Kristy Foster Seachrist lives in Columbiana County raising sheep and horses. She earned her degree from Youngstown State University and has worked in both print and broadcast journalism. You can follow her on Twitter at http://twitter.com/fosterk96. More Stories by Kristy Foster Seachrist

6 Comments

  1. Kim says:

    http://www.facebook.com/pages/Barnesville-Livestock/118637284827044

    Please go to FB for the latest updates on Barnesville Livestock. We are family owned and operated business. We would love to hear from our supporters. Thank you for your kindness and generosity as we work through this last bump in the road.

  2. okiestorm1 says:

    i have had nothing but GOOD results from this auction,,it seems they have goten things taken cared of. this is a very good place to sell and buy animals,,family oriented,nice people and i for one trust them.

  3. exchanter says:

    It is a shame that the government goes after the good guy in this story. I knew the guy from Missouri that caused all of this to happen and he has hurt many livestock producers. The Watson Family have done everything that they can do to prevent this from happening again, but sadly there will be another Garrett trying to make a fast buck. Barnesville Livestock is needed in southeastern Ohio, it’s our turn to help the Watson Family make it in belmont County!

  4. Tom T says:

    It is a shame that the Grain Inspection Packers and Stockyards Administration (GIPSA) has been so neutered that they have to go after the small players in this manner while the big fish swim safely. Custodial Accounts have been a big problem in the past but in this case GIPSA should help small barns in how to avoid that problem with their customer checks clearing than regulatory punishment. Leave that for the big fish.
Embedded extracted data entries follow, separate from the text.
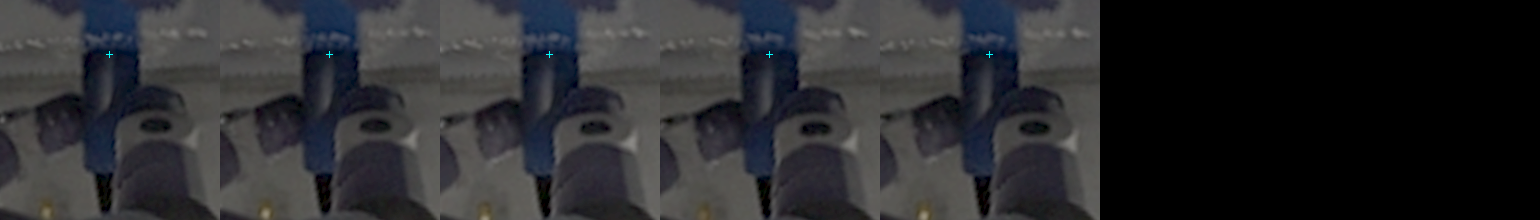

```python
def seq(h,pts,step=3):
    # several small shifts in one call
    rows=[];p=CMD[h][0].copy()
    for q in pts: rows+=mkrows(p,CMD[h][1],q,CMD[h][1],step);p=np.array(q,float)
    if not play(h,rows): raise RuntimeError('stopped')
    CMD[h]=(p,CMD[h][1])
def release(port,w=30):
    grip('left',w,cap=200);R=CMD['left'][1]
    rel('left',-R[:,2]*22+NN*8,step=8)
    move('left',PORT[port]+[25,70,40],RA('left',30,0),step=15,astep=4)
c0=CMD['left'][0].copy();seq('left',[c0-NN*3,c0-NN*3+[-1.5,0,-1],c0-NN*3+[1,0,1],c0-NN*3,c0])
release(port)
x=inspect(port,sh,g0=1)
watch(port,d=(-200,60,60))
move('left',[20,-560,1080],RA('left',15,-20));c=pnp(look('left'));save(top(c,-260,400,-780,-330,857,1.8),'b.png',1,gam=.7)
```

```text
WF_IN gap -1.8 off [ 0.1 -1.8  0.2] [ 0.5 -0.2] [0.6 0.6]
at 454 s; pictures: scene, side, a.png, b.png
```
It will never happen as the big fish have the elite paid off to leave them alone.

    If the only deceptive practice GIPSA can enforce is custodial account problems then on the little players then the this regulatory agency will not live up to the law it is supposed to be enforcing so families are treated fairly in the market place.

    What a shame, elite politicians, for castrating an agency such as GIPSA to be another non effective government bureaucracy. It is just another fake for the public’s eye while the larger economic issues of market power abuse go unchallenged.

    I guess we have the best Congress money for selling out yet another government agency.

    Tom T.

  5. Brian W says:

    Southeast Ohio is very lucky to have the Watson Family running Barnesville Livestock. There have been many improvements to the sale since they took over and it is a quality operation. It is a tremendous asset for the majority of area farmers that work off farm jobs to be able to market livestock locally, and on a Saturday, close to home. The Watsons are honest hardworking people who have provided a community service for not just Barnseville, but the surrounding counties. I look forward to the sale re-opening April 7. I wish the best of luck to B.L.

  6. Barn Owner says:

    I am sorry but none of you know what you are talking about. We have gone through the same problem and the Packers and Stockyards act is there to protect the customers. If you don’t know how to manage your accounts properly they should fine you and you never allow people that are not bonded and have not paid for the animals to take the animals from place. Use your common sense, especially when its several hundred thousand dollars and your butt on the line. You know the laws, follow them.